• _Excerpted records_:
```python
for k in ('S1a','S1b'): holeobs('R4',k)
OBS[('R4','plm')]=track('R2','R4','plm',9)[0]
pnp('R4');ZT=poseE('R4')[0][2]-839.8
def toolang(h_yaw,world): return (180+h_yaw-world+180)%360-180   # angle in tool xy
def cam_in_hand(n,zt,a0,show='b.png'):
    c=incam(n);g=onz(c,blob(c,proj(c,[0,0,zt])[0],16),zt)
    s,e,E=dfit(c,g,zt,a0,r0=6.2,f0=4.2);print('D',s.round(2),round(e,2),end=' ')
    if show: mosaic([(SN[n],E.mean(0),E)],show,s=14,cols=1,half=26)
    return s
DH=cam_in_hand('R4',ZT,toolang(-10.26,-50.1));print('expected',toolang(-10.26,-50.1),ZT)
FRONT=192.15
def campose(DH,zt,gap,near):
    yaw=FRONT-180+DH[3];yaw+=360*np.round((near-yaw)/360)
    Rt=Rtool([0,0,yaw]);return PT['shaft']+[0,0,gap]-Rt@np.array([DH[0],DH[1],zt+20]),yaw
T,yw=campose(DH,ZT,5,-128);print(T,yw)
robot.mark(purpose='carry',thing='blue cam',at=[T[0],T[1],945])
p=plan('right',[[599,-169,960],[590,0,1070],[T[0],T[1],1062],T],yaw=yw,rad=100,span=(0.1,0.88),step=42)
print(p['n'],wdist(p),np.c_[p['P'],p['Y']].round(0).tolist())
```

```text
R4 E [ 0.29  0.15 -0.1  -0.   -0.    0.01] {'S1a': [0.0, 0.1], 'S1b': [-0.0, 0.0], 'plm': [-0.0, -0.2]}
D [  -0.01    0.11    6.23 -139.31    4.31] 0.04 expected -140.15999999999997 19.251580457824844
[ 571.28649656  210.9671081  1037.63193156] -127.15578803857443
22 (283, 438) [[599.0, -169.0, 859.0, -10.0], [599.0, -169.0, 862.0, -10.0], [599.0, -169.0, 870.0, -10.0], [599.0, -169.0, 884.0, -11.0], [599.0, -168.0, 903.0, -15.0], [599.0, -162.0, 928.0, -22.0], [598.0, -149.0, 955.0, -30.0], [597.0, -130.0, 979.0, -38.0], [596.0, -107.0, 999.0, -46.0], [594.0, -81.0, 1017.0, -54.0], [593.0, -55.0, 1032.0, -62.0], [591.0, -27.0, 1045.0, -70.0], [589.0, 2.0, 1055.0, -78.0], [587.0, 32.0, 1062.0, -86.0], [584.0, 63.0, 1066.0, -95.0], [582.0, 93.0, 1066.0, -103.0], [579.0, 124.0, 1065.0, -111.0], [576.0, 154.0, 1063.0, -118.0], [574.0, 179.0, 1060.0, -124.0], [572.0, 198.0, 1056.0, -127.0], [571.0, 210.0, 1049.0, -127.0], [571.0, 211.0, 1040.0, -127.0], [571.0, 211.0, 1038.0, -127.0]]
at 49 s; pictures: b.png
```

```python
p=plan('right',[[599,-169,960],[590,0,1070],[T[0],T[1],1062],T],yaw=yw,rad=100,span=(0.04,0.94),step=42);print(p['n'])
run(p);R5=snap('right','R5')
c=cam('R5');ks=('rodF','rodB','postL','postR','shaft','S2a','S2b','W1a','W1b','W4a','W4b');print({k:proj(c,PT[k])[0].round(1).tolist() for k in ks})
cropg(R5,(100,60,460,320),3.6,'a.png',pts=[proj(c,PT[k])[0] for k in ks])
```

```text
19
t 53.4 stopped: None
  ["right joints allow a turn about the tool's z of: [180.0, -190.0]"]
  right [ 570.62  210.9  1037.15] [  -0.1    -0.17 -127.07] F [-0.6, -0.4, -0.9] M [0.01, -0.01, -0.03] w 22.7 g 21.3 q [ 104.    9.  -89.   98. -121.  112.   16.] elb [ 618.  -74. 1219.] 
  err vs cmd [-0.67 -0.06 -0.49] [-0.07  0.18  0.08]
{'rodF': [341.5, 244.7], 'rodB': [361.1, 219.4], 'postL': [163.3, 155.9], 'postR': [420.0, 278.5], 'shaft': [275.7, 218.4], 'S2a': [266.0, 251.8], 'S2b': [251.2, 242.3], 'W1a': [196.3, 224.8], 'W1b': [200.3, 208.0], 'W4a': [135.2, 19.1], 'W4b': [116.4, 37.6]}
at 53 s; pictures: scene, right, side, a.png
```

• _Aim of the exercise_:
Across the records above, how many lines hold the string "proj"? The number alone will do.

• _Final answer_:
3